İngilizcedeki “love” (aşk) kelimesi Sanskrit dilindeki “lubl”, yani “arzulamak” kelimesinden türetilmiştir. Osho, aşk (love) kelimesinin Sanskrit’teki lobha sözcüğünden türetildiğini söyler. Lobha, “açgözlülük” anlamına gelir. Açgözlülük, “istemek, istemek, istemek”tir. “Belki de aşkın açgözlülük anlamına gelen bir sözcükten türemiş olması tamamen tesadüf değildir” der Osho. İhtiyaçlarımızın giderilmesini isteme. Bu anlamda aşk, bir mecburiyet gibidir.
Aşk ile sevgi arasındaki fark
İngilizcedeki aşk ve sevgi için ayrı ayrı kullanılan iki farklı kelime olmadığından ihtiyacı gidermek için yaşanmayan aşka “gerçek aşk” (true love) ya da “olgunlaşmış aşk” (mature love) gibi adlar verilir.

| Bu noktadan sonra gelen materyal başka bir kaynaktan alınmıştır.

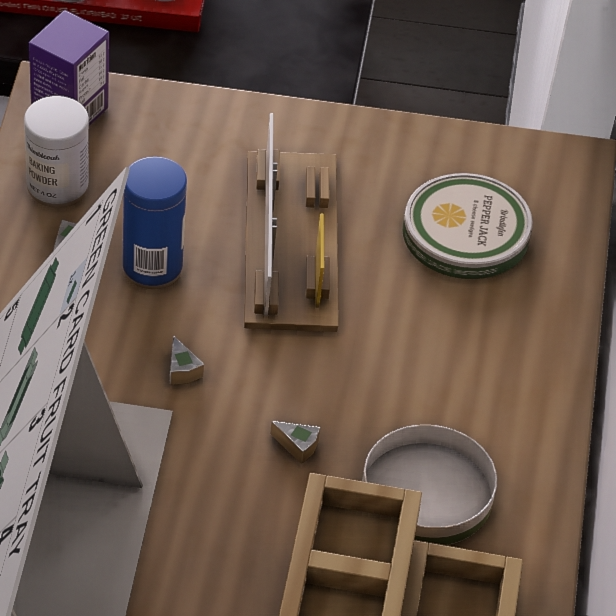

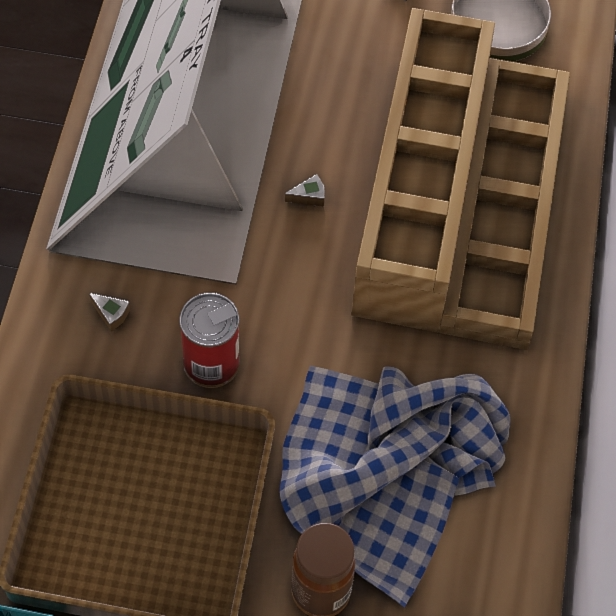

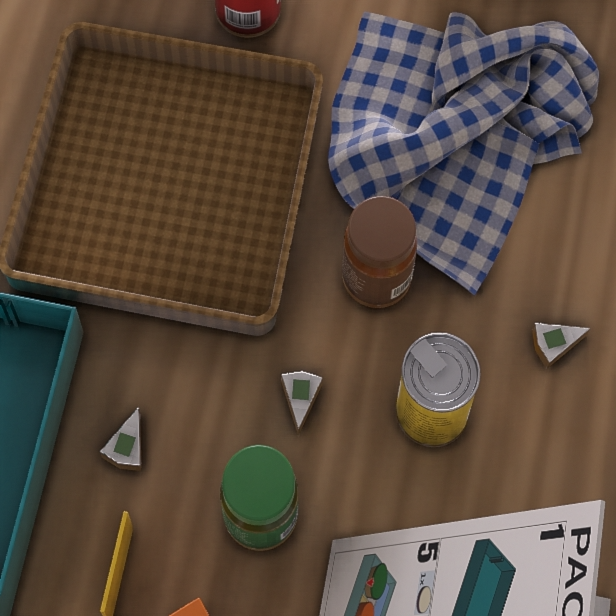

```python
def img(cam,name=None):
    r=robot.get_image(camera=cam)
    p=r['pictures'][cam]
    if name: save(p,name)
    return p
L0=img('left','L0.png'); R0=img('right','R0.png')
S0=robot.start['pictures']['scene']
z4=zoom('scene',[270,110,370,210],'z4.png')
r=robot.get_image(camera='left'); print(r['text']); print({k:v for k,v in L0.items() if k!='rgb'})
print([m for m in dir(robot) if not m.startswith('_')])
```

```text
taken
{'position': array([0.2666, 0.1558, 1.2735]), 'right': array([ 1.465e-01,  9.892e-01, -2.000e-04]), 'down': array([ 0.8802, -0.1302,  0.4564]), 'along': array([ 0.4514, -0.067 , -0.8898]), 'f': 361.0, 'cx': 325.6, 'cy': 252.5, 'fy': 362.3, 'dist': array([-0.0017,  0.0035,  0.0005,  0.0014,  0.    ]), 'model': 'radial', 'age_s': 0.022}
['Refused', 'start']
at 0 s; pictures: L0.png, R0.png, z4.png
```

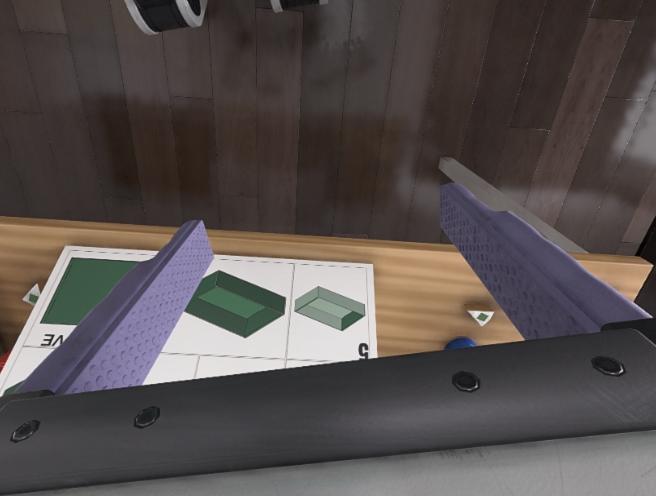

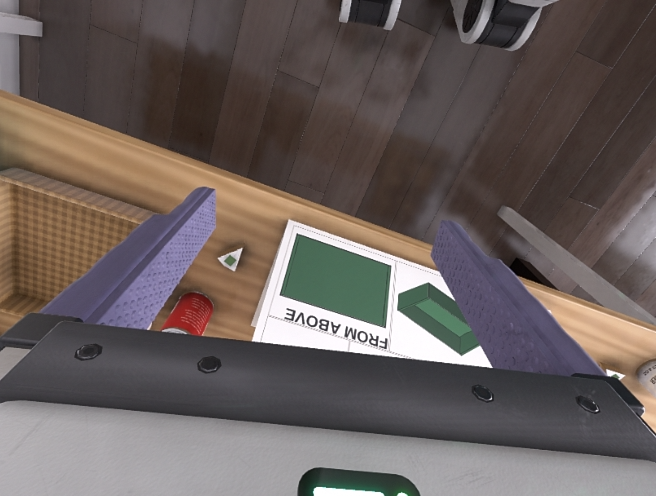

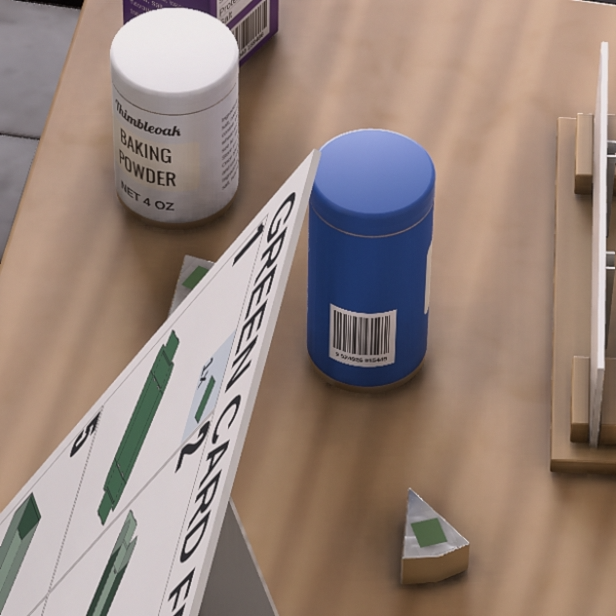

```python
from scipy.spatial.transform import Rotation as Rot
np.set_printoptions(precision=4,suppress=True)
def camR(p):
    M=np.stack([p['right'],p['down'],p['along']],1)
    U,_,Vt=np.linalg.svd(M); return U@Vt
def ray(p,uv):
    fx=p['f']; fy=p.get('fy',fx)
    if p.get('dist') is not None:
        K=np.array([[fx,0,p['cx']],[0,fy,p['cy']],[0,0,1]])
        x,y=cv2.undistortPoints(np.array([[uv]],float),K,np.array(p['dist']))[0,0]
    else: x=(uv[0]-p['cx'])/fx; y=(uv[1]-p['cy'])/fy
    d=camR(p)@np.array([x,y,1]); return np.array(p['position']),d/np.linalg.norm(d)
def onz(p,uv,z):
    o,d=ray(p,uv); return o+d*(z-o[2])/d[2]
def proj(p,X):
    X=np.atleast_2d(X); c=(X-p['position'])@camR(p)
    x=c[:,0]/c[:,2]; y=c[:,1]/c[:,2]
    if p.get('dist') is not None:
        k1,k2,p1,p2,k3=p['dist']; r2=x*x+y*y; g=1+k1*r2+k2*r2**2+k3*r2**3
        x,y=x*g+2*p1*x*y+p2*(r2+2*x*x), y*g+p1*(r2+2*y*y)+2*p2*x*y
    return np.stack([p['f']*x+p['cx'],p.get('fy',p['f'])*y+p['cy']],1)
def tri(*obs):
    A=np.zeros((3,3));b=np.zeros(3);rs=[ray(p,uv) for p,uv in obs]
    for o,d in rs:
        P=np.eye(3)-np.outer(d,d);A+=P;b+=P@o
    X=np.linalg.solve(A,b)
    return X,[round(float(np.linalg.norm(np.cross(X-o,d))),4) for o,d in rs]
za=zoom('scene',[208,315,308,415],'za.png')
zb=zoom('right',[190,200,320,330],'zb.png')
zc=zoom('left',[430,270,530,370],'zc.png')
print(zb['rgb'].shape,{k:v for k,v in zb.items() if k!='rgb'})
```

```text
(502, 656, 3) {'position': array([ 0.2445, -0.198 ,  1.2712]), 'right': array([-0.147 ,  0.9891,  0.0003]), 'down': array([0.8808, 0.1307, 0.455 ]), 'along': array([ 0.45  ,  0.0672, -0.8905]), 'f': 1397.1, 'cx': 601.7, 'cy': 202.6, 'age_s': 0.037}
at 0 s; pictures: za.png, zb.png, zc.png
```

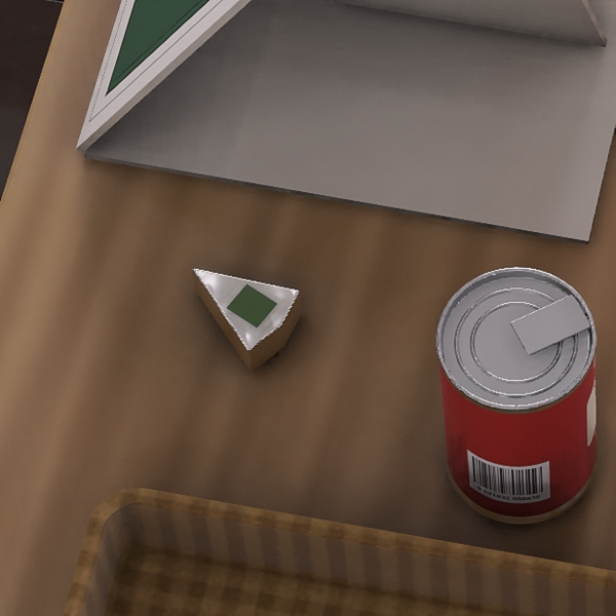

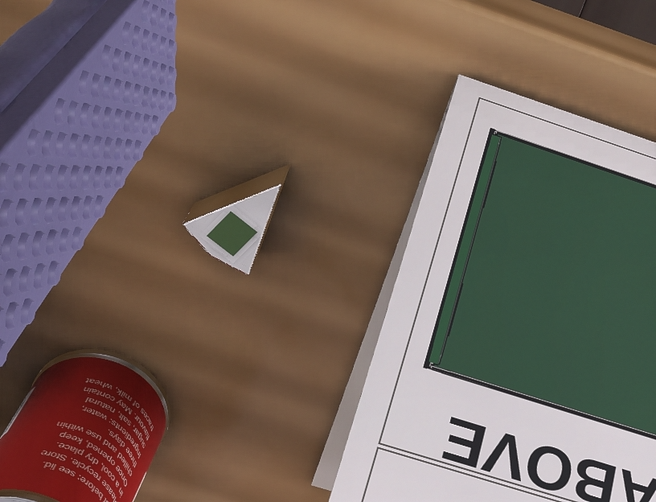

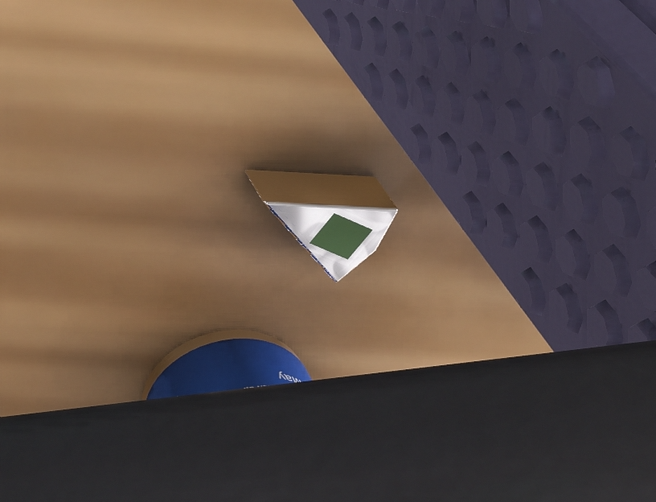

Türkçe’de aşk ve sevgiyi birbirinden ayrı düşünmek mümkündür. Aşk ile sevgi arasındaki fark“Seni seviyorum çünkü sana ihtiyacım var” ile “Sana ihtiyacım var çünkü seni seviyorum” arasındakifark gibidir.
Aşk herkesin birbirine benzer biçimde hissettiği bir ihtiyaçtan doğar. Sevgi ise bir sanattır ve onu herkes farklı biçimde icra eder. Sevgi bir ihtiyacı içerse de ihtiyaçtan çok daha geniş bir yelpazeyi de içerir. Aşk, bir tutkuyu, sevgi ise bir şefkat ve sevecenlik halini simgeler. Aşk, insanın egosunu, sevgi ise ruhunu besler. Aşkta talepler, arzular vardır. Sevgi ise paylaşımdır. Sevgi vermesini bilir, aşk istemesini.